D. Expose vocal folds with tip of laryngoscope at least 3 mm above the anterior commissure to avoid distorting glottis.

E. Load Gelfoam into a Luer Lock syringe, rotate end of syringe containin lfoam onto the proximal end of the Bruening syringe barrel to fill with Gelfoam and assemble Bruening syringe.

F. Injection

1. First injection
a. Midway between tip of vocal process and anterior commissure at the point of maximum concavity as determined by preoperative and intraoperative assessment

b. Use lateral aspect of needle to push false cord laterally and inject deeply into the paraglottic space medial to ventricle

2. Second injection

a. Immediately lateral to vocal process of arytenoid

b. Designed to rotate vocal process medially, not always successful

3. Employing large upbiting forceps with the tips closed. Manipulate bolus of Gelfoam in the vocal fold from dorsal direct and medial direction to provide smooth contour to vocal fold

G. Spray the vocal folds and supraglottis with 2 to 4 cc of 2% lidocaine.

VI. POSTOPERATIVE CARE

A. Procedure is usually done as outpatient
1. If there is any question about adequacy of the airway, plan overnight observation in hospital.

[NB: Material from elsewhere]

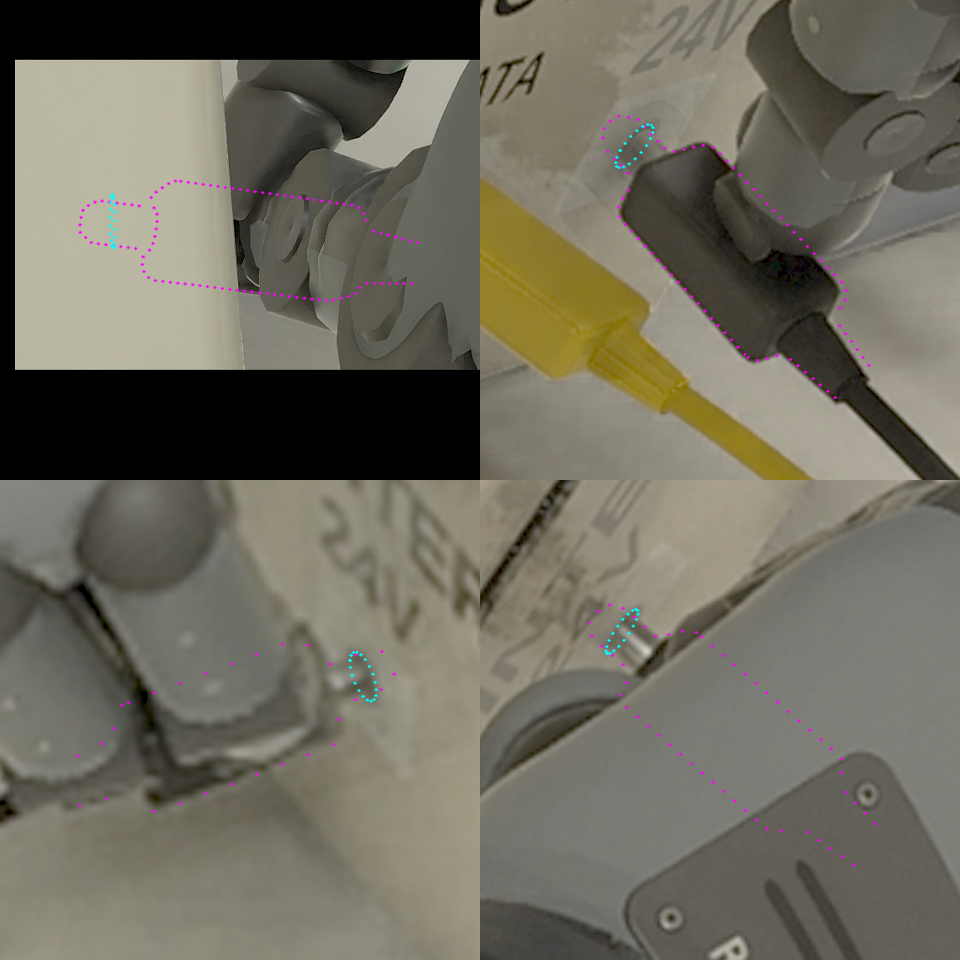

2. Consider evaluating larynx with indirect mirror examination or flexible fiber optic laryngoscope before discharge.

B. Begin oral feedings when alert.

If dysphagia with aspiration was an important component of the symptoms preoperatively, consider evaluating with a “cookie swallow” (OPMS) before feeding.

C. Continue oral antibiotics for 5 to 7 days.

D. Voice rest

1. Absolute for 48 hours

2. Relative for 2 weeks: employ arm’s length rule wherein the patient does not addess a person unless they are within arm’s length.

E. Follow-up individualized based on symptoms

1. If dysphagia is a significant component, consider “cookie swallow” postoperative day 1.

2. If voice is only concern, then follow up in 2 weeks; with videostroboscopic exam 6 weeks postoperatively.

VII. CPT CODING

A. 31570, Laryngoscopy, direct, with injection into vocal cord(s), therapeutic

B. 31570, Laryngoscopy, direct, with injection into vocal cord(s), with operating microscope

VIII. SUGGESTED READING

A. Hoffman HT, Winters P, Sullivan MS. Gelfoam injection for vocal cord paralysis prior to radiation therapy. Ear Nose Throat J. 1991;70:385-386.

B. Lewy RB.Teflon injection: pointers and pitfalls. Ann Otol Rhinol Laryngol. 1993;102:282-283.

C. Montgomery WW. Laryngeal paralysis: Teflon injection. Ann Otol. 1979;8:647-657.

D. Olsen GT, Moreano EH, Arcuri MR, Hoffman HT. Dental protection during rigid endoscopy. Laryngoscope. 1995;105:662-663.

E. Schramm VL, Lavorato AS.: Gelfoam paste injection for vocal cord paralysis: temporary rehabilitation of glottic incompetence. Laryngoscope. 1978;88.1268-1273.